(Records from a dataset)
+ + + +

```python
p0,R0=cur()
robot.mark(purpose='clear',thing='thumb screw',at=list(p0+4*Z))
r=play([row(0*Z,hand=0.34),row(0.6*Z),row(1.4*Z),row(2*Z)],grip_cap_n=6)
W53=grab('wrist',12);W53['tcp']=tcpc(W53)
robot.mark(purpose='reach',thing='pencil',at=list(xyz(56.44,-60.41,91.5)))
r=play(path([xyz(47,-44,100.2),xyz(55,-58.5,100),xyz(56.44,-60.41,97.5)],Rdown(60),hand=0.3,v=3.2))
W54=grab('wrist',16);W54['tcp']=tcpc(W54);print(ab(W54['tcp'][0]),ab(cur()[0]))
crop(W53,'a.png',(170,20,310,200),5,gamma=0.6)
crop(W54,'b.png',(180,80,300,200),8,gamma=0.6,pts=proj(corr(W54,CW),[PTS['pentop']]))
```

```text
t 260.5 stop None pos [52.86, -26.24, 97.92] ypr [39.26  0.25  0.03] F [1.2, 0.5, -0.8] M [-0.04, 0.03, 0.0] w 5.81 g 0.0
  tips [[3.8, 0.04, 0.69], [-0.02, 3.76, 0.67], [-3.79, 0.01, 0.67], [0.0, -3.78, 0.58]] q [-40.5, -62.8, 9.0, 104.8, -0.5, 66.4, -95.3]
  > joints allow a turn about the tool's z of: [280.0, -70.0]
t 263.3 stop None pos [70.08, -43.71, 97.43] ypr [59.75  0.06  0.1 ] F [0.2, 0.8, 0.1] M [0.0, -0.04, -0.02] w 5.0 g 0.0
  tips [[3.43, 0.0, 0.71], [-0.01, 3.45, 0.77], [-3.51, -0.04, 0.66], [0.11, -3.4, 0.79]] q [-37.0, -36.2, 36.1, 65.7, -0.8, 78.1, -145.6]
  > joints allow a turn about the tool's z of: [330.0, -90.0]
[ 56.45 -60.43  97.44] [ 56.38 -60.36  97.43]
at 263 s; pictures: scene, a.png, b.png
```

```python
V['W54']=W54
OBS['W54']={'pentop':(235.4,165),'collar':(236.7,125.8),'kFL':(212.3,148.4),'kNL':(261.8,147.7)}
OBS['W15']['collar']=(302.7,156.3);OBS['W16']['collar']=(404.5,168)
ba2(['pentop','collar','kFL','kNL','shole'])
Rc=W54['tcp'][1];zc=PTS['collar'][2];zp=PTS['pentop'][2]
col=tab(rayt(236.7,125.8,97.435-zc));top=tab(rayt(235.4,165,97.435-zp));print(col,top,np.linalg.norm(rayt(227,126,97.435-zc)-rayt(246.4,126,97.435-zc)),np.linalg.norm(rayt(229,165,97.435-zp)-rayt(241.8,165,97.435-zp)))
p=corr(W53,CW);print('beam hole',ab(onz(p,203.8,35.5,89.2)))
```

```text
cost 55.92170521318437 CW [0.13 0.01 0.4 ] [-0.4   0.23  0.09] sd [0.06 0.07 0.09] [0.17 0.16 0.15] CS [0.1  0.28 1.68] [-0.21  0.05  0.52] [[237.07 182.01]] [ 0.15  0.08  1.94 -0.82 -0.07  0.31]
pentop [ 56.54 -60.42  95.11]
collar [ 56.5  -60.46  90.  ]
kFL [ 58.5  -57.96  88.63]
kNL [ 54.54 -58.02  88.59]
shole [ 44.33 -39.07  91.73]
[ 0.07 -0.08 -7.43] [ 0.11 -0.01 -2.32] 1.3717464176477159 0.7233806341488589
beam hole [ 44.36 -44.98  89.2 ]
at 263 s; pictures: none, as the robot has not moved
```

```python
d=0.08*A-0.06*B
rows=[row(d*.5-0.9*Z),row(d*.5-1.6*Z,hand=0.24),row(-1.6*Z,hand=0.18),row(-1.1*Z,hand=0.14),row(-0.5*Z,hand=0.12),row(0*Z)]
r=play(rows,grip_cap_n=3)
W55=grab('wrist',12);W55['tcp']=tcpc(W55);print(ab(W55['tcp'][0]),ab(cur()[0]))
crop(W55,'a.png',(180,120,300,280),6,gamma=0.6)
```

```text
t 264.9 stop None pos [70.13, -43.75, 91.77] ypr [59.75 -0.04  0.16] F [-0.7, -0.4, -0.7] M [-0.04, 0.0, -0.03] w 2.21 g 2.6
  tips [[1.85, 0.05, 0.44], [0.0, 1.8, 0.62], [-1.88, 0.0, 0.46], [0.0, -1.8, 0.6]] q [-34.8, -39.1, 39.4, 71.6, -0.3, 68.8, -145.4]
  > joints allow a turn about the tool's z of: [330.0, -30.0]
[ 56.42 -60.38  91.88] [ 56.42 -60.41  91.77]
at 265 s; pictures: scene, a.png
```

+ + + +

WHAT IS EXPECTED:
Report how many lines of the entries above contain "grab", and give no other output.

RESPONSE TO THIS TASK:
3